This blog post digs into fresh testimony in a federal court case in Oakland. OpenAI co-founder Sam Altman described Elon Musk’s attempts to take control of OpenAI and reshape its structure for profit and personal influence.
The report focuses on Musk’s alleged push for more board seats, the CEO role, and even making OpenAI a Tesla subsidiary. Altman also shared a pretty wild exchange about control after Musk’s death.
It all sheds light on governance, funding incentives, and the messy shift from OpenAI’s nonprofit roots to its current form.
What the court testimony reveals about governance, profit status, and strategic aims
Sam Altman said in court that one founder wanted lasting influence over OpenAI even after its nonprofit phase. Musk, according to the testimony, pushed to turn the group into a for-profit operation, expand his personal role, and explore ways to lock in control.
Altman described efforts to steer OpenAI toward a model that could attract bigger, faster funding.
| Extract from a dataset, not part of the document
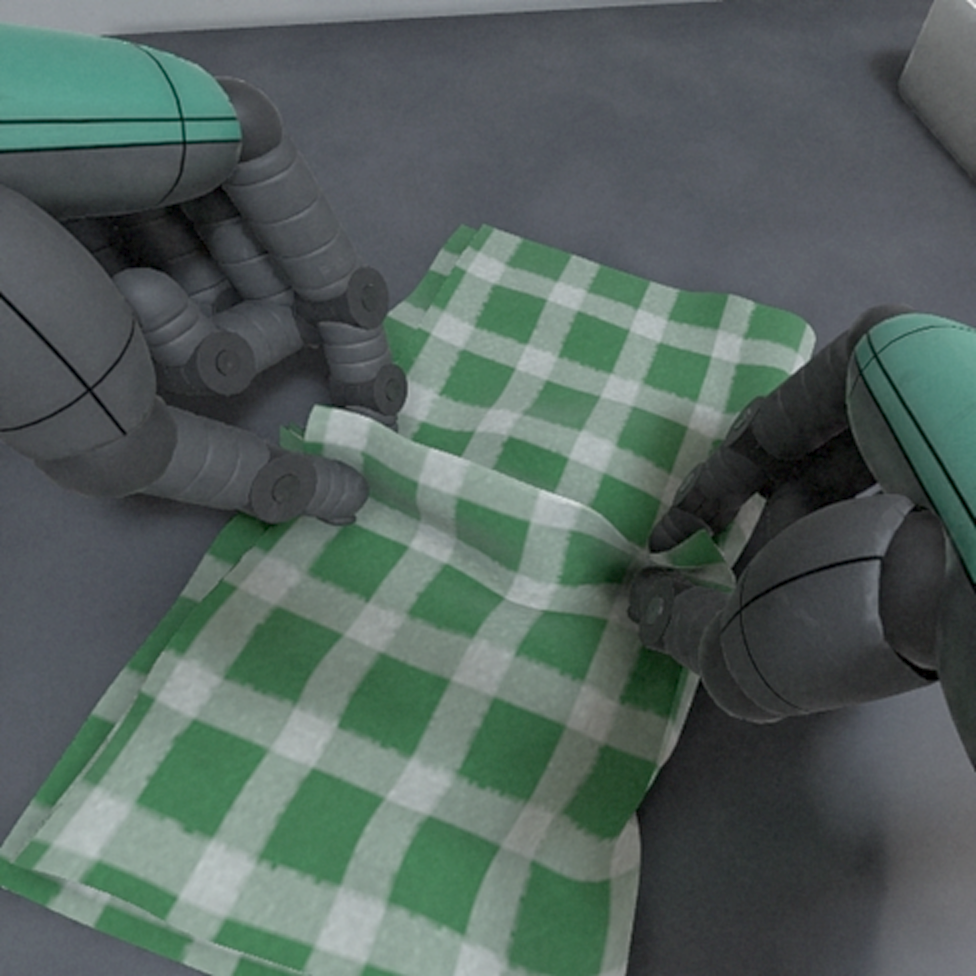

Musk’s public profile and business network would, in theory, help bring in capital.
Musk’s proposals and the alleged mechanics of control
Altman claimed Musk floated several ideas to tighten his grip on OpenAI. These included:
- Making OpenAI a subsidiary of Tesla, anchoring it inside a familiar corporate environment.
- Seeking more board seats and possibly the CEO role for himself, aiming to direct strategy.
- Reworking governance to fit Musk’s vision for OpenAI’s future and funding.
- Suggesting, surprisingly, that after his death, control could pass to his children.
Altman said the motivation was to get “more money faster,” banking on Musk’s fame and business reputation to unlock new rounds of funding and partnerships.
He described the conversation about posthumous control as hair-raising, hinting at just how intense these power struggles can get when tech and philanthropy collide.
OpenAI’s nonprofit origins and the legal context
The testimony comes during a bigger dispute over OpenAI’s shift from its original nonprofit setup to the newer capped-profit structure, OpenAI LP.
Musk’s lawsuit questions Altman’s leadership and how profits and authority have shifted as the group evolved.
Altman painted Musk as aggressively seeking long-term power over the AI company he helped create, raising all sorts of questions about governance, profit, and ethics in this fast-moving field.
Broader implications for AI governance, funding, and industry confidence
The case puts a spotlight on how governance, funding, and structure all tangle together in a field where breakthroughs can mean huge risks/”>commercial and societal stakes.
For researchers, investors, and policymakers, the whole episode shows just how tricky it is to balance a mission-driven start with the financial realities that drive ambitious AI projects. The Oakland proceedings remind us that choices about ownership, board makeup, and profit incentives can deeply influence how AI research moves forward—and who’s held accountable.
What this means for nonprofit roots, investor expectations, and regulatory scrutiny
- The shift from nonprofit beginnings to a mixed-profit model keeps inviting scrutiny over who’s in charge and how they stay accountable.
- Moves to broaden control make people wonder about transparency, risk, and whether AI research will still honor its original philanthropic goals.
- Investors might only feel confident if they see clear governance, real independent oversight, and genuine commitments to safety and ethics in AI work.
- Regulators may start asking how profit motives fit with public responsibilities, especially when it comes to tricky stuff like AI safety, transparency, or fairness.